Dual luciferase reporter assay

To assay the transcriptional activity of E2F, a pE2F-TA-LUC (E2F-LUC) reporter containing multiple E2F motif constructs and the internal control reporter pGME2F-SEAP (GME2F-SEAP) were obtained from Beijing Biolab Co. (SY0198 - ZKC). HCT116-CSCs were cultured in 24-well plates (1 × 105 cells/well) and co-transfected with 300 ng pE2F-TA-LUC and 10 ng pGME2F-SEAP. The cyclin D1 promoter region for TCF was located at −441 to −425 bp, and thus the promoter sequence fragment (−500 bp/0 bp) was cloned into pGL6-LUC (firefly luciferase) to generate pGL6-pcyclin D1-LUC. To verify the transcription of cyclin D1, HCT116-CSCs were co-transfected with 300 ng of pGL6-pcyclin D1-LUC and 40 ng of pRLTK (Renilla luciferase). Cells were lysed at 24 h post-transfection, and luciferase activity was measured with a Dual Luciferase Reporter Assay System (cat. E1910; Madison, WI, USA).

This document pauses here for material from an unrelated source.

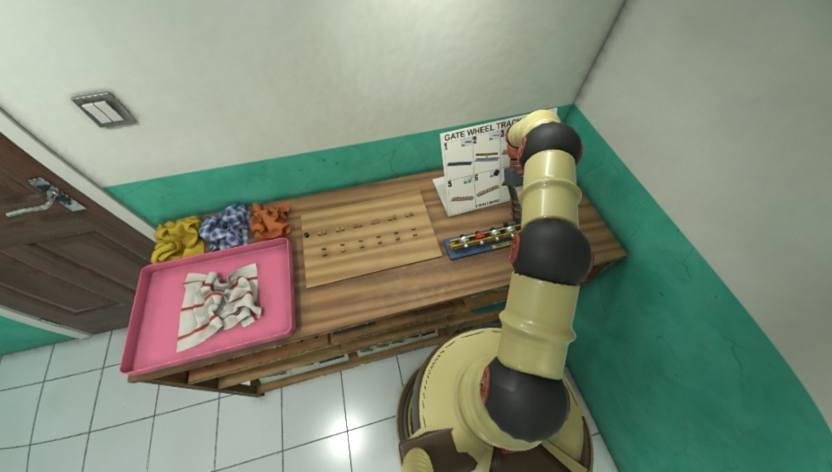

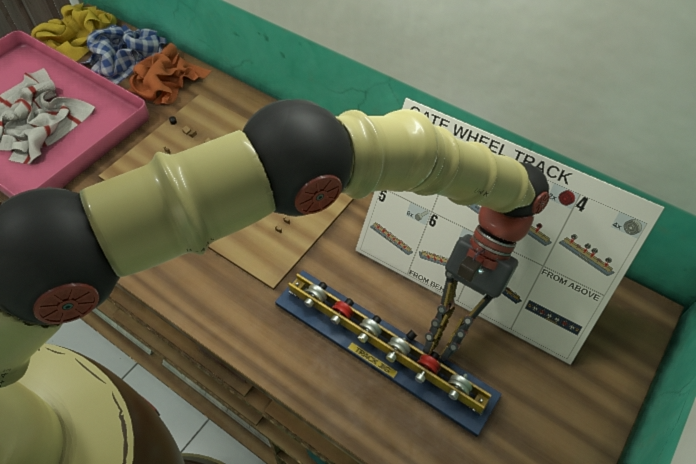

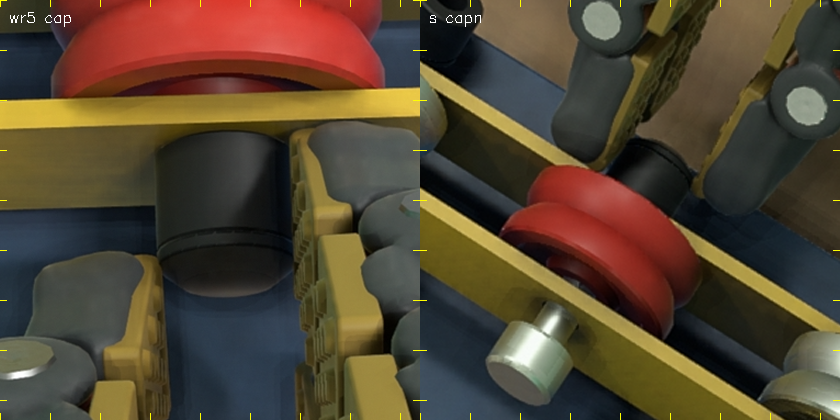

Methylation profiling with a genome tiling array

Genomic DNA was bisulfite-treated and purified using an EpiTect Bisulfite Plus Kit (Qiagen K.K., Tokyo, Japan). Then 300 ng bisulfite-treated DNA was hybridized to the Illumina Infinium HumanMethylation450 BeadChip using Illumina-supplied reagents and protocols (Illumina, Inc., USA). The R package “minfi” was used to calculate the methylation level at each site as a beta value. The raw data for the genome-wide methylation study in HCT116-CSCs have been uploaded to the GEO database (GSE104271).

Statistical analysis

Expression differences between normal colorectal tissues and CRC tissues were calculated using a chi-squared test. Kaplan–Meier analysis was used to determine the overall survival statistics, and Cox regression analysis was employed for independent correlation of individual parameters with patient overall survival. The cell proliferation and migration data were analyzed using Student’s t test or one-way analysis of variance (Least Significant Difference post hoc test). All the statistical analyses of the bioinformatics data shown on the heatmap were performed with the R program. A two-sided test with p < 0.05 was considered statistically significant.

Accession codes

Array data are deposited at the GEO database repository under accession number GSE104271.